Jura-Volksfest: OB Thumann fahndet nach den Verrätern

7.12.2018, 20:24 Uhr
Jura-Volksfest: OB Thumann fahndet nach den Verrätern

© Foto: Distler

Als einziges Neumarkter Medium hatten die NN in der vergangenen Woche über die nichtöffentliche Sitzung berichtet, bei der der Stadtrat per 19:17-Kampfabstimmung zugunsten des bisherigen Festwirtes Albert Zollbrecht votiert hatte. Sein Mitbewerber Marco Härteis unterlag, obwohl er sich mit einem günstigeren Bierpreis und einer um rund 25 000 Euro höheren Pacht pro Jahr beworben hatte. Dem knappen Votum war eine hitzige, zweistündige Debatte über die Bewertung der beiden Bewerbungen vorausgegangen.

OB Thumann möchte nun gegen die NN-Informanten im Stadtrat per Ordnungsgeld vorgehen. Das Stadtoberhaupt hat der Redaktion eine Frist bis zum 7. Dezember gesetzt und von ihr verlangt, ihm die Namen der Stadträte mitzuteilen. Mindestens drei Mandatsträger hätten "ungeniert und vorsätzlich ihre gesetzliche Verschwiegensheitspflicht missachtet", sich aber "aus Feigheit dann nicht namentlich zitieren lassen", schreibt der OB an die Neumarkter Nachrichten.

Geheimer Sitzungstermin

Der Rathauschef beruft sich auf Artikel 20 der Bayerischen Gemeindeordnung, wonach die Weitergabe von Inhalten aus nichtöffentlichen Sitzungen rechtswidrig sei. Die Redaktion der NN kommt dem Wunsch des OB nicht nach, weil "wir presserechtlich gehalten sind, unsererseits den Informantenschutz zu gewährleisten", heißt es im Antwortschreiben.

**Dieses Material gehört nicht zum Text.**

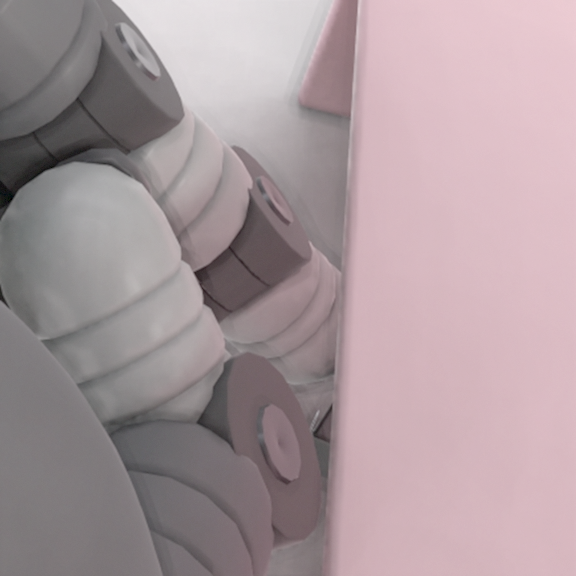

Das Zeugnisverweigerungsrecht von Journalisten ist moralisch-berufsethisch und rechtlich in Deutschland ein hohes Gut. Es leitet sich aus der Pressefreiheit nach dem Grundgesetz ab und ist unter anderem im Pressekodex und in der Strafprozessordnung verankert. Diesen umfassenden Informantenschutz räumen die NN auch den Quellen ein, die nun über eine nichtöffentliche Sitzung des beratenden Stadtrats-Festausschusses im Vorfeld der turbulenten Stadtratssitzung berichten. Schon die Umstände und der Ort dieser Sitzung sind pikant: Der Festausschuss hat am Montag, 19. November, praktisch unter konspirativen Bedingungen getagt.

Diese Sitzung gab es eigentlich nicht: Der Termin ist im Internet-Ratsinformationssystem der Stadt Neumarkt für Normalbürger unsichtbar; lediglich Stadträte mit Sonderzugang können den Termin zwar sehen, finden aber keinerlei verlinkte Sitzungsunterlagen zu den nichtöffentlichen Tagungspunkten. Dem Festausschuss gehören neben dem OB je drei Stadträte der UPW und der CSU sowie ein Mandatsträger der SPD an. Nach NN-Informationen hat OB Thumann in der Sitzung erkennen lassen, dass in Sachen Festwirt bereits alles gelaufen war: Einem — später im Stadtrat äußerst umstrittenen — Bewertungskatalog des Verwaltungssenats von 2010 zufolge habe Zollbrecht die höhere Punktzahl als Härteis, hat der OB laut NN-Informant erklärt.

"Man hat gesehen, woher die Punkte kommen, Albert Zollbrecht hat das Volksfest in 34 Jahren in einer guten Form entwickelt, er hat eine gute Arbeit geleistet. Was sollte man daran ändern?", erklärte ein Teilnehmer an der nichtöffentlichen Sitzung. Der Volksfestreferent im Stadtrat, Richard Graf (CSU), wollte sich auf NN–Anfrage allerdings nicht zu der Festausschusssitzung und der Vergabe mit dem Hinweis auf die Nichtöffentlichkeit äußern.

Pikant auch der Tagungsort: Der Festausschuss des Stadtrates kam ausgerechnet im Hotel "Schönblick" von Albert Zollbrecht in Höhenberg zusammen, wo das Gremium schon öfter getagt hat. Der alte und neue Festwirt hat nach NN-Informationen an der Festausschusssitzung nicht teilgenommen. Die Mitglieder waren aber von dem Gastronomen zu einem "sehr leckeren" und fünfgängigen "Jahresabschlussessen" eingeladen. Ein Teilnehmer fand das "unverfänglich": "Ich würde mich auch durch eine Einladung zum Essen nie korrumpieren lassen."